(Natural News) A study published in the Journal of Hypertension advises people with metabolic syndrome to participate in high-intensity interval training (HIIT) to improve their cardiovascular health. The study recommends three sessions of four-minute high-intensity exercise every week to improve cardiovascular health.
HIIT has been known to improve aortic reservoir pressure, which is a measure of aorta’s ability to distribute blood. Decreased aortic reservoir function results in a rise in aortic reservoir pressure that is an independent risk factor of cardiovascular events. People with metabolic syndrome need to take extra care of their heart because they are at a greater risk of developing serious illnesses, including cardiovascular disease. They have three or more of these conditions occurring together: elevated blood pressure, high blood sugar, excess body fat around the waist, and abnormal cholesterol or triglyceride levels.
However, the amount of high-intensity exercise to improve aortic reservoir function has not yet been determined. So, the study’s researchers compared the effect of various volumes of HIIT and moderate-intensity continuous training (MICT) on aortic reservoir pressure in people with metabolic syndrome.

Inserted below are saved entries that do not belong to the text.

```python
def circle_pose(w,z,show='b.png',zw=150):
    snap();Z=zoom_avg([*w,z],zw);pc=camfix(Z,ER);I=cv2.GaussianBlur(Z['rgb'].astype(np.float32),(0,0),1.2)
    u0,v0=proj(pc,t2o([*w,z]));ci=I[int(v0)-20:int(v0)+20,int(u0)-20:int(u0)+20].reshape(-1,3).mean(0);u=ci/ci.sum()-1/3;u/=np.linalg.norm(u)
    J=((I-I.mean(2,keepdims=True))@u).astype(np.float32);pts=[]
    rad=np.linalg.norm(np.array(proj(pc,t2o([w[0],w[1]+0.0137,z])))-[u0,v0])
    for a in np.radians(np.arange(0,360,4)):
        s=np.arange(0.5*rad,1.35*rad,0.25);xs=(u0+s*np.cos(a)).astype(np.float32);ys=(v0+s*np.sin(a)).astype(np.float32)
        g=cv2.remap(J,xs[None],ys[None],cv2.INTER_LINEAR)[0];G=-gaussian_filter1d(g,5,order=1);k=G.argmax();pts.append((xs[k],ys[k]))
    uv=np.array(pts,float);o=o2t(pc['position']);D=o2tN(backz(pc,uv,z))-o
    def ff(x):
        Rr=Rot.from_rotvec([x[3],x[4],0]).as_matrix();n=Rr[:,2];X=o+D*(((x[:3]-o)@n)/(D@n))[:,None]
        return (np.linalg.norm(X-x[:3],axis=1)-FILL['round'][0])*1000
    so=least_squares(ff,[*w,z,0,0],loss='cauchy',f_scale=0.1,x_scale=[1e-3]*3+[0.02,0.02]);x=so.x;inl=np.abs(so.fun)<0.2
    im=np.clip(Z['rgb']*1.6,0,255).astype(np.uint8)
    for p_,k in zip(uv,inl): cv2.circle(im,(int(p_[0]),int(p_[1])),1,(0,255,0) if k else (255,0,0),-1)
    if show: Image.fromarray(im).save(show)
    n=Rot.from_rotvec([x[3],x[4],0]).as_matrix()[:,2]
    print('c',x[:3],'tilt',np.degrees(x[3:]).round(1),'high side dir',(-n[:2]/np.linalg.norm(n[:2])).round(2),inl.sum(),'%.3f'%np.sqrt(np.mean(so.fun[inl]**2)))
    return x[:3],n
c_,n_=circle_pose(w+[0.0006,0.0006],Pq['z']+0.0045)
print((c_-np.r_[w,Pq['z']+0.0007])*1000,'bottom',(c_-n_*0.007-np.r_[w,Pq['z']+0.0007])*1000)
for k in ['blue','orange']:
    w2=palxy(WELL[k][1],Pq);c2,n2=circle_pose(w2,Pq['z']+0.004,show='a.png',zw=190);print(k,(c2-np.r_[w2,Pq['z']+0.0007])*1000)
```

In conducting the study, they recruited 50 people with metabolic syndrome and randomized them into one of the following 16-week exercise programs:
- 30-minute MICT sessions five times a week
- Four by four-minute high-intensity interval training three times per week
- One by four-minute high-intensity interval training three times each week
When the researchers measured the aortic reservoir pressure of the participants after the intervention period, they found that three sessions of four-minute high-intensity exercise each week was enough to improve aortic reservoir pressure. They believe that it may be a time-efficient exercise for reducing cardiovascular risk in people with metabolic syndrome.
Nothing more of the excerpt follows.